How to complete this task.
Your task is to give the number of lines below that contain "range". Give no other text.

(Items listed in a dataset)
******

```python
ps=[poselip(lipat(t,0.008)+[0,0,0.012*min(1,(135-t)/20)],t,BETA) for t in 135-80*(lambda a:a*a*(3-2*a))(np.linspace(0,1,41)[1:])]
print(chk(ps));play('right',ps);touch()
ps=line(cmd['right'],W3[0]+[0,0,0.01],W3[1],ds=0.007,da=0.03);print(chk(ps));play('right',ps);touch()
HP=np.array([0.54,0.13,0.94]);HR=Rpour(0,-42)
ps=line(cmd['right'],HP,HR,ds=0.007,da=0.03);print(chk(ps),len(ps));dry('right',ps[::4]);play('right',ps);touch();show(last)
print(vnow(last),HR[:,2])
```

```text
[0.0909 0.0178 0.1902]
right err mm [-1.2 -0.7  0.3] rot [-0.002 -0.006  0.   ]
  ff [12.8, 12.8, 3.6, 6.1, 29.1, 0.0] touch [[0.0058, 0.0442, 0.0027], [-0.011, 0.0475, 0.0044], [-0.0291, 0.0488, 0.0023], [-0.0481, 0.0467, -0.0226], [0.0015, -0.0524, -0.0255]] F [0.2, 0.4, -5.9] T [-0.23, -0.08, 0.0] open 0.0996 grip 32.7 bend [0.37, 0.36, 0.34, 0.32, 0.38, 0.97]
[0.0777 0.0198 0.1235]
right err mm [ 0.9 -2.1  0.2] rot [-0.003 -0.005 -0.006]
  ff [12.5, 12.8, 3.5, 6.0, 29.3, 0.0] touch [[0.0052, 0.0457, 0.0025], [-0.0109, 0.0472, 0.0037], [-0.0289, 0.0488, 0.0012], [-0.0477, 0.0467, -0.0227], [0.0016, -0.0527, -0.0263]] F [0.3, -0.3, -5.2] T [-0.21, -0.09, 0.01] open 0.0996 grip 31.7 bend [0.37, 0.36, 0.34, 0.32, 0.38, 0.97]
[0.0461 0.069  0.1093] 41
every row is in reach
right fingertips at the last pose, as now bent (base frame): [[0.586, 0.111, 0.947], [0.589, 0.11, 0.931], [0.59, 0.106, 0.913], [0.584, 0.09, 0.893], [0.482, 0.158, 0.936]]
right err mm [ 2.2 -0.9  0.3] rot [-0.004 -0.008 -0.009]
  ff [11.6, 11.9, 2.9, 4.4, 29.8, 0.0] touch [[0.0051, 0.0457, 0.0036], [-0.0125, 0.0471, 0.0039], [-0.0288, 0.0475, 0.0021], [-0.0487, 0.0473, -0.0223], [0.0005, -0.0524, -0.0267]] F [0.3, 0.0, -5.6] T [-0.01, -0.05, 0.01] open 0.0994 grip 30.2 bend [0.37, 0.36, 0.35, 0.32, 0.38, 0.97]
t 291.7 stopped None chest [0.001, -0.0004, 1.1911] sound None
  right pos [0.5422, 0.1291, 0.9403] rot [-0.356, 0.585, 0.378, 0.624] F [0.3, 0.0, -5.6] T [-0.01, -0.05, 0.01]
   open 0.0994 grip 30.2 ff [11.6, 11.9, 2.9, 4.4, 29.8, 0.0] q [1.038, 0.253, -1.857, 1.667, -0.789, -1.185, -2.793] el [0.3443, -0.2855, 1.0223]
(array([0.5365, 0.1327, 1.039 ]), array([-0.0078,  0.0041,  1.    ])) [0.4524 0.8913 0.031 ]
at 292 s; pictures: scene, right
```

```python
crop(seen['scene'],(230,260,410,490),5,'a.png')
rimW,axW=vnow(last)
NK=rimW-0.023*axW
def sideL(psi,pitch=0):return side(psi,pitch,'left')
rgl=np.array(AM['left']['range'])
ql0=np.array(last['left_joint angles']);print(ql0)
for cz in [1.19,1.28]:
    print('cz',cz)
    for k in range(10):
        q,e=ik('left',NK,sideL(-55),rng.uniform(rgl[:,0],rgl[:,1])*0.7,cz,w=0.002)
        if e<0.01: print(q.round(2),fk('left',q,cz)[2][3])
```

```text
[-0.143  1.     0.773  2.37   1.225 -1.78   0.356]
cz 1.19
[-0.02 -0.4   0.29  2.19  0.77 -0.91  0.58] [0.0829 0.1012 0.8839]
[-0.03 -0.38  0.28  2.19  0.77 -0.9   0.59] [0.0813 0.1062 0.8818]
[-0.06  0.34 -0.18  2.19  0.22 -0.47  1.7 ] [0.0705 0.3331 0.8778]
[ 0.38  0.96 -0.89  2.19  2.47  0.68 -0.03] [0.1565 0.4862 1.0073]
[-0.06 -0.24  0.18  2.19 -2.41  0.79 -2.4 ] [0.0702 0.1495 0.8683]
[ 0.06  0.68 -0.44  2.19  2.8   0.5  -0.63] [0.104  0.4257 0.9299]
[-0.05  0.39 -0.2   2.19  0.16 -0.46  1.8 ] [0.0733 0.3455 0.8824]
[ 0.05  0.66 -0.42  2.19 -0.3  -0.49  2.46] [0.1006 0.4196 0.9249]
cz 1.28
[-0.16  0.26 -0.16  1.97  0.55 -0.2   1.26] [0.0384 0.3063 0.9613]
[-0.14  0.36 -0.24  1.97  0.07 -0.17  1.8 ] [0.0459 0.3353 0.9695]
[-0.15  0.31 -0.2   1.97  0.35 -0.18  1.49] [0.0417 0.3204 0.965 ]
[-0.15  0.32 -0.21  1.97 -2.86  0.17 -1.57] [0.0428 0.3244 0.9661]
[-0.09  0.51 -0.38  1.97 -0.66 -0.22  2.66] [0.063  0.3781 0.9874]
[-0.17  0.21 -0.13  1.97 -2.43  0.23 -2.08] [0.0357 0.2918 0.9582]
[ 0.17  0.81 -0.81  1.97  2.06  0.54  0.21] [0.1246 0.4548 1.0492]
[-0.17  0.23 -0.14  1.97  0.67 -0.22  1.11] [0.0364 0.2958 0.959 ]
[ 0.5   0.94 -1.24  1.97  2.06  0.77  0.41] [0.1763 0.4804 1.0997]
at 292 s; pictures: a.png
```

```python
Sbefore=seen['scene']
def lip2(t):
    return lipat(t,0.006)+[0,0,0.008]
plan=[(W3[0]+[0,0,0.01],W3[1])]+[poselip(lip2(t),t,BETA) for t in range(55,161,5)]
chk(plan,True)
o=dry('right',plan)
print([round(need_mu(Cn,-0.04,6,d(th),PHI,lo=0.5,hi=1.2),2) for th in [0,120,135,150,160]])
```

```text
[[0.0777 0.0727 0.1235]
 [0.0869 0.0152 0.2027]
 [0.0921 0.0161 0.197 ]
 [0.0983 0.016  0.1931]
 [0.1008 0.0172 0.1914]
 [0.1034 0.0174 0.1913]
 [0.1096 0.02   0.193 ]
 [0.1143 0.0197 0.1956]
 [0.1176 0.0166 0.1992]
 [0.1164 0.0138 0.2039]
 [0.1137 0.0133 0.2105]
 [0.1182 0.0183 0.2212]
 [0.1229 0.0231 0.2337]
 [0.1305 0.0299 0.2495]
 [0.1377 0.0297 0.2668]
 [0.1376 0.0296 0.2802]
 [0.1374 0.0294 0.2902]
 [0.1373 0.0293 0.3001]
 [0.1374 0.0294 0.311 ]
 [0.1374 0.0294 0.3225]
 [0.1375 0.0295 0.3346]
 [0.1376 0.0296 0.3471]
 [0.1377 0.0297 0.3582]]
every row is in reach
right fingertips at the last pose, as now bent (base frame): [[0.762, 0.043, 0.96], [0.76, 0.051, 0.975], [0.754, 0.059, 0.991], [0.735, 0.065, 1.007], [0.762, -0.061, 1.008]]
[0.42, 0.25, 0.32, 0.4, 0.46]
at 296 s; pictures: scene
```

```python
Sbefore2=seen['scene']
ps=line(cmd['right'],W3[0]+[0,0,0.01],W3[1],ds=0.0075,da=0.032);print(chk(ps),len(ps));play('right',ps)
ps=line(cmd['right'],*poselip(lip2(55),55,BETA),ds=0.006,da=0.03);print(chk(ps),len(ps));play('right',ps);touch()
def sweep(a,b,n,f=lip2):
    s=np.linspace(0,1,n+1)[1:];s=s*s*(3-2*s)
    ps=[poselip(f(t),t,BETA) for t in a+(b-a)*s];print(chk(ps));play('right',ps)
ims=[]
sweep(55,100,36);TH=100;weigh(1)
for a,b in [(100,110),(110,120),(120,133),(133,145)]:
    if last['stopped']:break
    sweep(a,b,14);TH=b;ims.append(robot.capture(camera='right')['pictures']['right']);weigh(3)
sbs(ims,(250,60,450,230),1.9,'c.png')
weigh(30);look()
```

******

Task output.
3